La massima divaricazione rispetto al precursore si manifesta, dunque, nella fase della maturità artistica, segnata proprio dalla pubblicazione di quel libro spartiacque. Il tema cruciale della figura paterna, già centrale nel Borghese piccolo piccolo, successivamente declinato anche in versi nel primo poema narrativo Addio Lenin del 1981, deflagra infatti in Fantasmi: “Ogni padre è insieme buono e cattivo […] Nel bene e nel male la mia vita è stata determinata dall’incontro con Rodolfo”. Assistiamo in queste pagine a una vera e propria trasfigurazione della persona del maestro che finisce per apparire deformata e minacciosa, come in uno straniante fermo immagine: “E c’erano le fotografie più recenti […] Ma quella che più mi colpì era un flash notturno nel quale Rodolfo appariva deformato dalla luce accecante, quasi una maschera cattiva”. Nel 2013, anno della morte, la bibliografia ceramiana conoscerà in Alla luce del sole l’ultimo capitolo. Nella raccolta poetica dal titolo confessional l’autore ha inserito, come già nel poemetto Addio Lenin, una sezione dedicata ai “Padri”, proprio a metà della quale cadono pochi versi anepigrafi, lapidari: “Adesso non ricordo più niente / del bene che mi hai fatto. / Ricordo solo il male. / Guida della mia vita, / maestro di una scuola / che seppure eroicamente / ti ha fatto morire”.

 Una marcata discontinuità col precursore risulta pure, anche se indirettamente, dai Consigli dispensati nel ‘96 a un giovane scrittore, destinatario ideale del fortunato manuale di scrittura più volte ristampato da Mondadori:

la prima cosa che uno scrittore deve imparare è “uscire da sé” […] Altrimenti, come spesso succede, si utilizza una sola lingua, la propria, e la si mette in bocca a uomini, donne e bambini, indistintamente […] Lo scrittore deve imparare a lavorare “contro natura” non deve cioè adagiarsi sulla propria lingua sulle proprie esperienze […] sarebbe bene esercitarsi a lungo a servirsi della terza persona.

Simili precetti, infatti, risultano antitetici alle abitudini narrative di Pasolini così descritte dal suo ex allievo, prefatore del Meridiano dedicato al regista di Accattone: “Il monolinguismo […] è la costante stilistica della sua opera […] aliena al genere del romanzo moderno”. E in particolare:

si è sempre rifiutato di descrivere realisticamente l’universo borghese e piccolo-borghese […] tenendo fuori dalle sue opere, scritte e filmate, la lingua, l’intimità, la psiche, l’universo sentimentale della borghesia. Una tale scelta lo ha fatalmente allontanato dalle strutture “chiuse” della narrazione. 

Cerami al contrario professa adesione incondizionata al genere – “Il mio approccio al romanzo è di tipo classico, dickensiano, appunto” – in linea con le leggi del mercato editoriale e con l’egemonia culturale prodotta in epoca moderna dalla classe borghese. 

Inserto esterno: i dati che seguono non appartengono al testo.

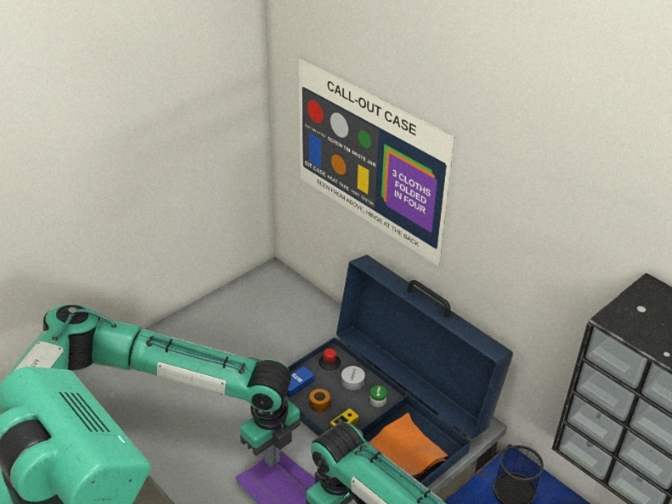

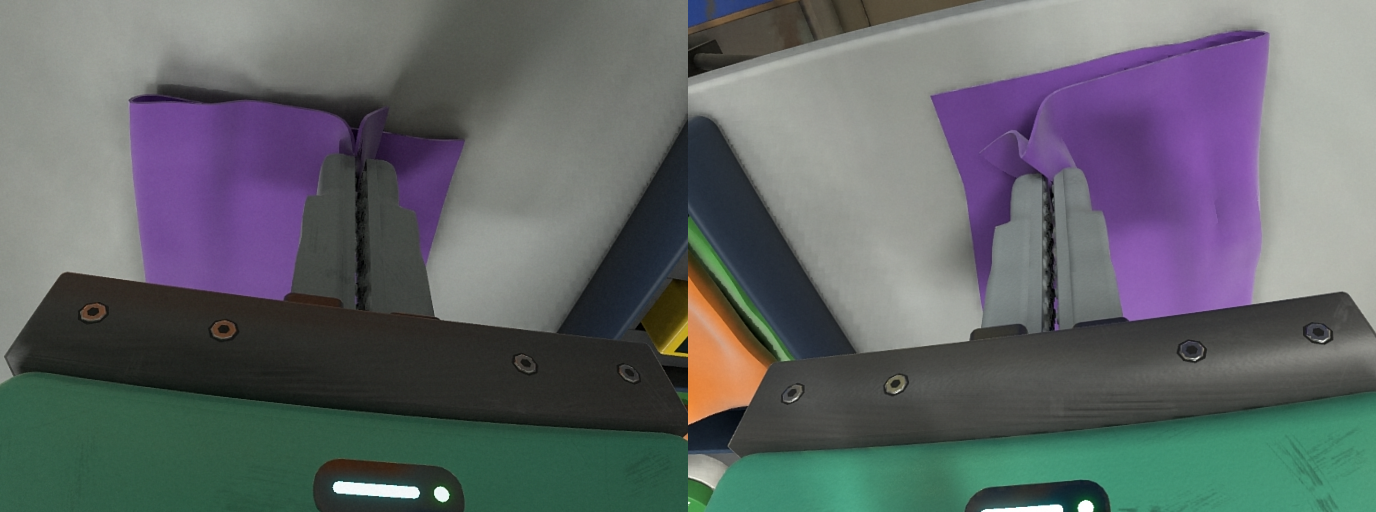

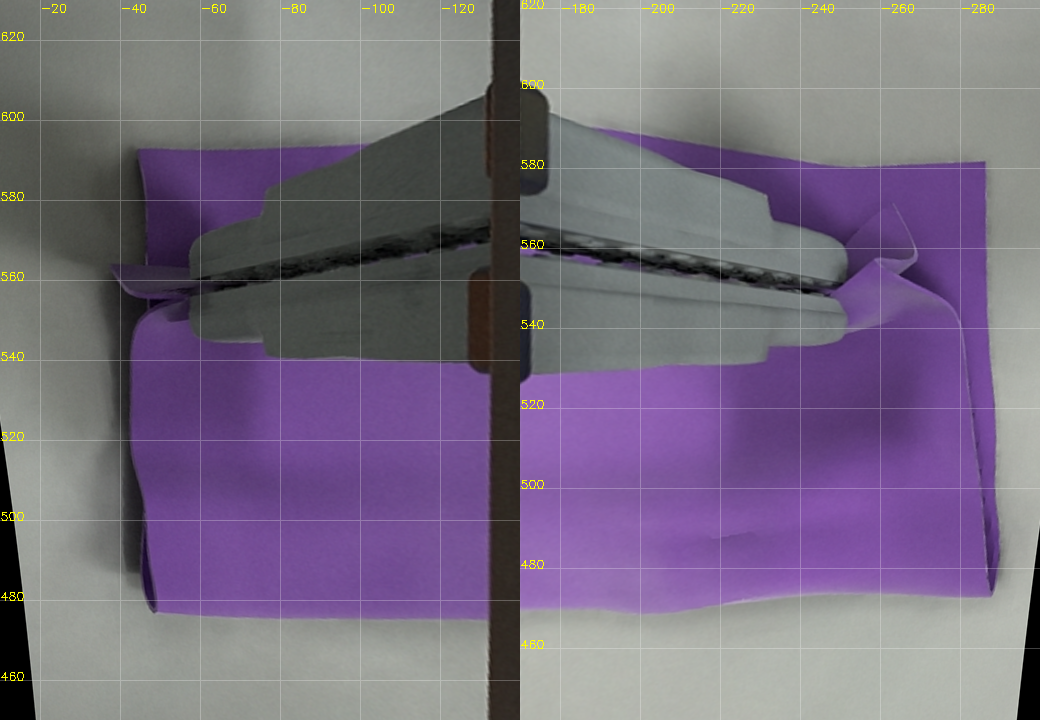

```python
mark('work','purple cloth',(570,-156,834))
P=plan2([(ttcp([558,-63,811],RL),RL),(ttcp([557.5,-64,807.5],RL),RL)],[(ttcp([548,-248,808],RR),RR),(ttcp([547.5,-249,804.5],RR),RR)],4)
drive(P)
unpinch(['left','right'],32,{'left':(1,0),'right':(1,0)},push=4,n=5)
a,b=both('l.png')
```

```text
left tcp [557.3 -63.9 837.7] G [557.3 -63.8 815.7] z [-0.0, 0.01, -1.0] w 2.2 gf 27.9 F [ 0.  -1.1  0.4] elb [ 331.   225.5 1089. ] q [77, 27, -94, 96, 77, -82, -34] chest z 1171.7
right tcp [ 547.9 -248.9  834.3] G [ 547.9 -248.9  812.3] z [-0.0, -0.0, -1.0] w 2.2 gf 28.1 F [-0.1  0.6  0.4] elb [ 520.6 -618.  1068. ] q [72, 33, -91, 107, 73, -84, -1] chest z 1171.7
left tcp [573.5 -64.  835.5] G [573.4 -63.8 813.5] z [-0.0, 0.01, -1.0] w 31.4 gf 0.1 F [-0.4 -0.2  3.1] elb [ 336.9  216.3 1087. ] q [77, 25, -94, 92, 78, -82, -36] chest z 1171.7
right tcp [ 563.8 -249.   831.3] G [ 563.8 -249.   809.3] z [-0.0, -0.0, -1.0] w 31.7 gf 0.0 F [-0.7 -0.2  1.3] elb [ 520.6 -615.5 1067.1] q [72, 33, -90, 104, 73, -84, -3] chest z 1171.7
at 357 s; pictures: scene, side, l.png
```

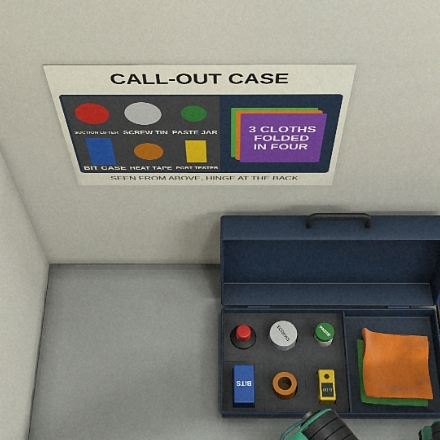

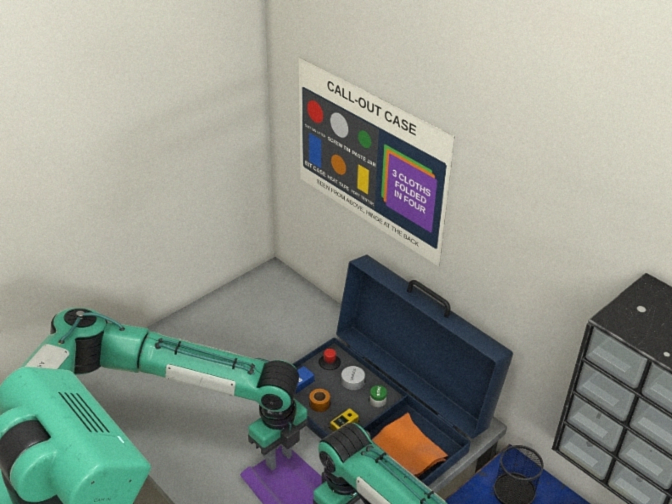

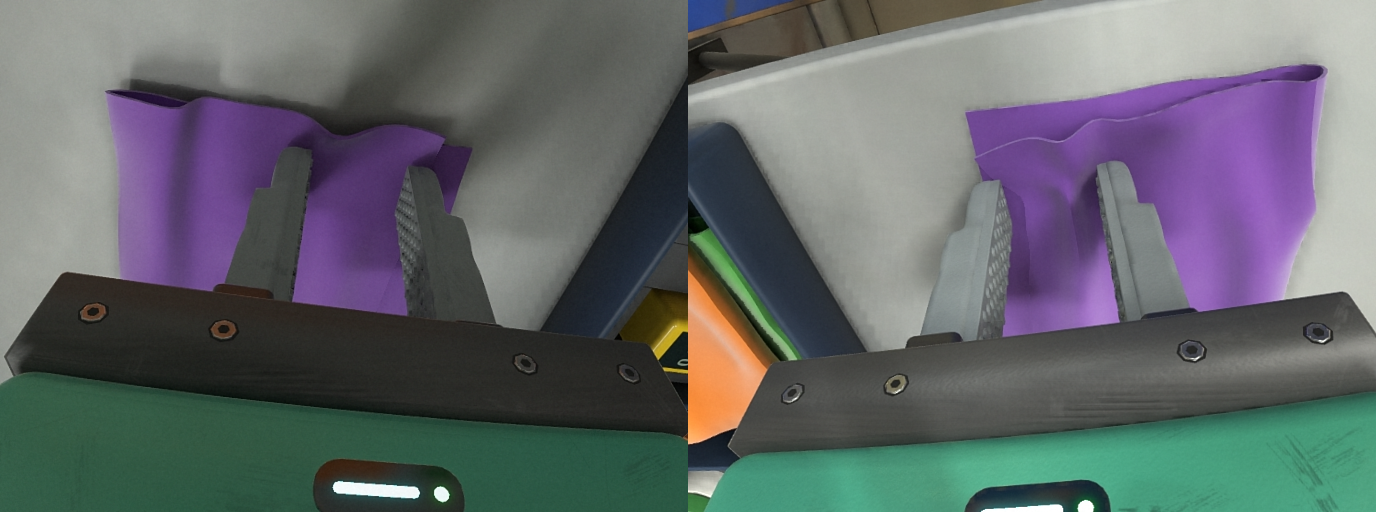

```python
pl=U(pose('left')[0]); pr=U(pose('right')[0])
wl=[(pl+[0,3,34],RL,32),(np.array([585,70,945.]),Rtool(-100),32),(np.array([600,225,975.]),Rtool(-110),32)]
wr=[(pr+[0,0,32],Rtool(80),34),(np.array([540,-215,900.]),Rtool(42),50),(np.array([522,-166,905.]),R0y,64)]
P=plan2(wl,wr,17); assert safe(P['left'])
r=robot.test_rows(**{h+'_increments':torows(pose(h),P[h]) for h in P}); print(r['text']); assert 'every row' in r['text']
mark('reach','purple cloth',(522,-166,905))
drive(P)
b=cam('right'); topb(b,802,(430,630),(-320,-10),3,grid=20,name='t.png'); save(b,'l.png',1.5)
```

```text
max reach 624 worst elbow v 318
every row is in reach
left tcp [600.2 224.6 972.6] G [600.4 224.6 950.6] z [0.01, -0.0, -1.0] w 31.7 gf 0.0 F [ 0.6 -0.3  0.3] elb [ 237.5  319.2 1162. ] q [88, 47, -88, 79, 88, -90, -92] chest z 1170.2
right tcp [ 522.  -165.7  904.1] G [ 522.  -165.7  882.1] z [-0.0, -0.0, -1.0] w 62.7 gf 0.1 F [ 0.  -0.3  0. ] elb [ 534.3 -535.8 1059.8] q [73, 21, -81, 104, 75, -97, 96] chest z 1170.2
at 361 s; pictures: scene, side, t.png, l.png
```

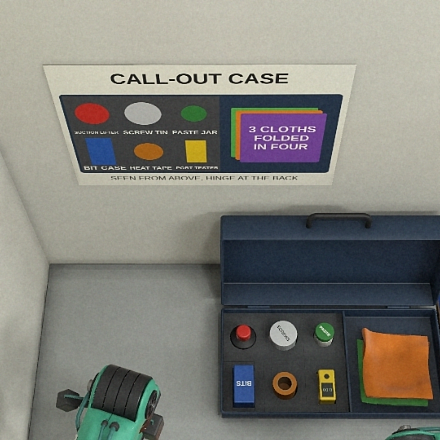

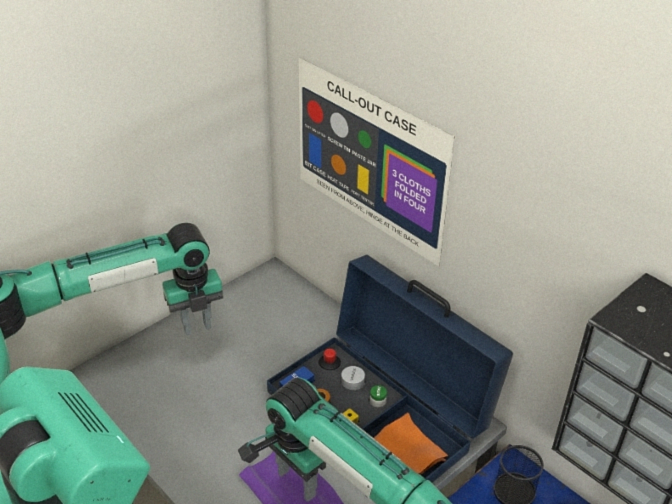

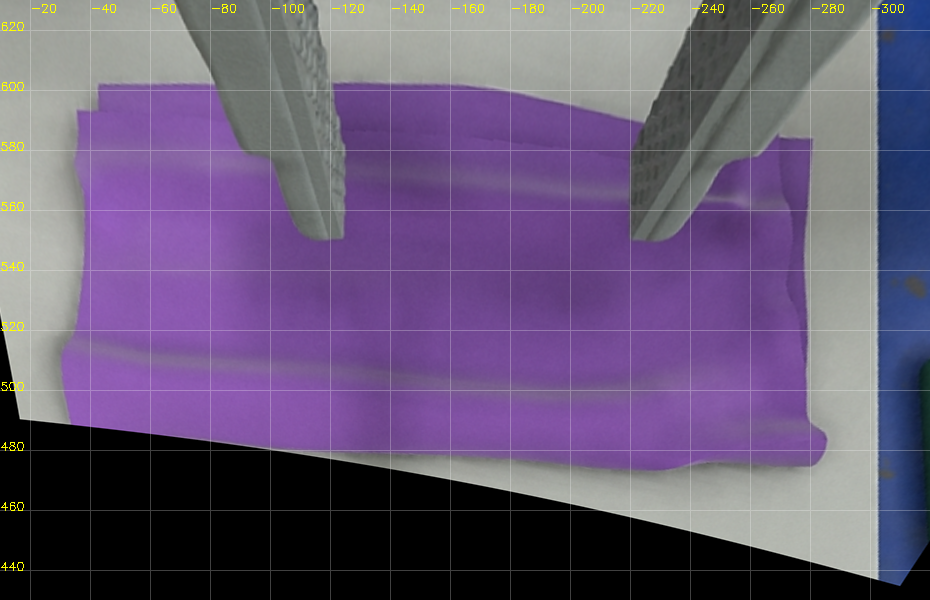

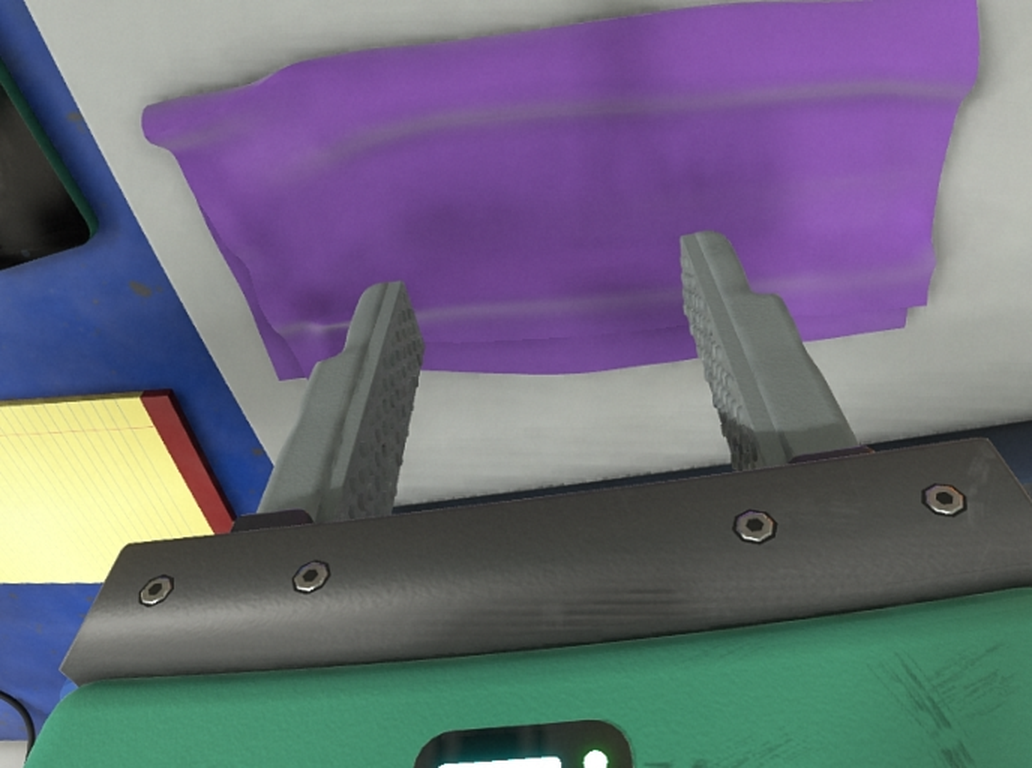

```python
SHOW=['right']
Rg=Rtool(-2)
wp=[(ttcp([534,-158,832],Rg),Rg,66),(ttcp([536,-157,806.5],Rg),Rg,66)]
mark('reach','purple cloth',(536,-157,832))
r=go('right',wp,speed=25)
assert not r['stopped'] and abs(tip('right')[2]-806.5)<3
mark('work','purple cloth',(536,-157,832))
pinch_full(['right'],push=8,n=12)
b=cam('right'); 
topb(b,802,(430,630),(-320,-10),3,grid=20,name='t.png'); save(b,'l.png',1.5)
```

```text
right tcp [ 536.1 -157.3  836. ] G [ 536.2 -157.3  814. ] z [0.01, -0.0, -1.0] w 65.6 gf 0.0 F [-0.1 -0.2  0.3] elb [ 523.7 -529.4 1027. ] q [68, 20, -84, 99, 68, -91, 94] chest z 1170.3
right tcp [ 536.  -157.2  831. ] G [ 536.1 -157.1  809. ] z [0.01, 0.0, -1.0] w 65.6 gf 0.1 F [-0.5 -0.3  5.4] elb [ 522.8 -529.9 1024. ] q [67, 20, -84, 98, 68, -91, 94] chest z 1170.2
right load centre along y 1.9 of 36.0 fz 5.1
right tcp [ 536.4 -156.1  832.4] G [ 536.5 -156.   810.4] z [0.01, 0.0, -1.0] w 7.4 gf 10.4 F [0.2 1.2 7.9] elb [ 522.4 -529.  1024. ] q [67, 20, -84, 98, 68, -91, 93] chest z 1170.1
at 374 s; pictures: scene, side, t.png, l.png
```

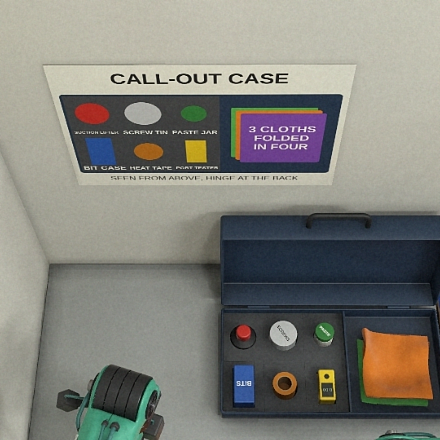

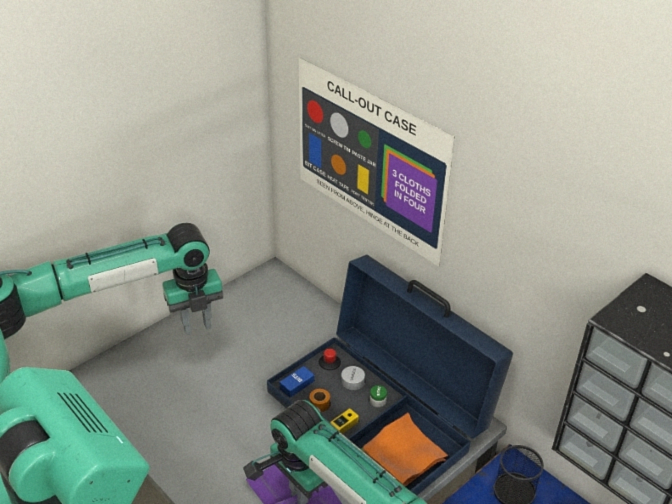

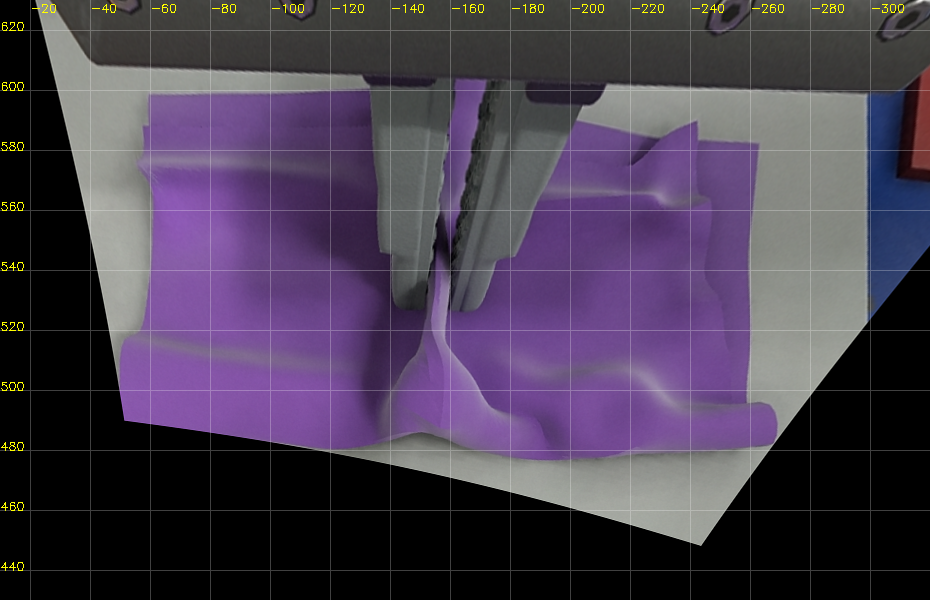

Io […] ho assunto tutto questo, me ne sono fatto carico “sporcandomi le mani” […] Pier Paolo è stato il mio grande maestro […] ma nella scrittura ho preso la strada opposta: la terza persona, una visione “dall’esterno” del racconto, la fuga dall’immedesimazione. Io non ci sono mai nelle storie che scrivo. Per me la letteratura è una cosa, la vita è un’altra. Per Pier Paolo letteratura e vita erano la stessa cosa. 

Il corto circuito tra queste citazioni mostra come, al volgere del Novecento, Cerami abbia raggiunto il massimo grado di allontanamento dal modello pasoliniano. Un simile, a tratti cruento, a tratti patetico agone, esperito nella multiforme prassi della scrittura, ha infine trovato nel giocoso L’incontro (2005), una formulazione enigmistica, sintetica: geniale. Sarebbe infatti il nome stesso dell’autore a custodire la chiave ermeneutica in grado di svelare la cifra di originalità dell’efèbo. Nell’academic novel del 2005, due anagrammi, posti in successione avversativa, oppongono all’idealizzazione poetica di un proletariato minacciato di estinzione (nel nome di Pasolini) l’opzione narrativa ispirata alla forma, tra tutte borghese, del romanzo (nel nome di Cerami):

A. Le ipnosi popolari
C. Invece romanzi

 

Le citazioni tratte dai materiali preparatori del romanzo Un borghese piccolo piccolo provengono dal Fondo Cerami della Biblioteca nazionale (1570/11, c.7, 1570/4, c.14), che ringraziamo.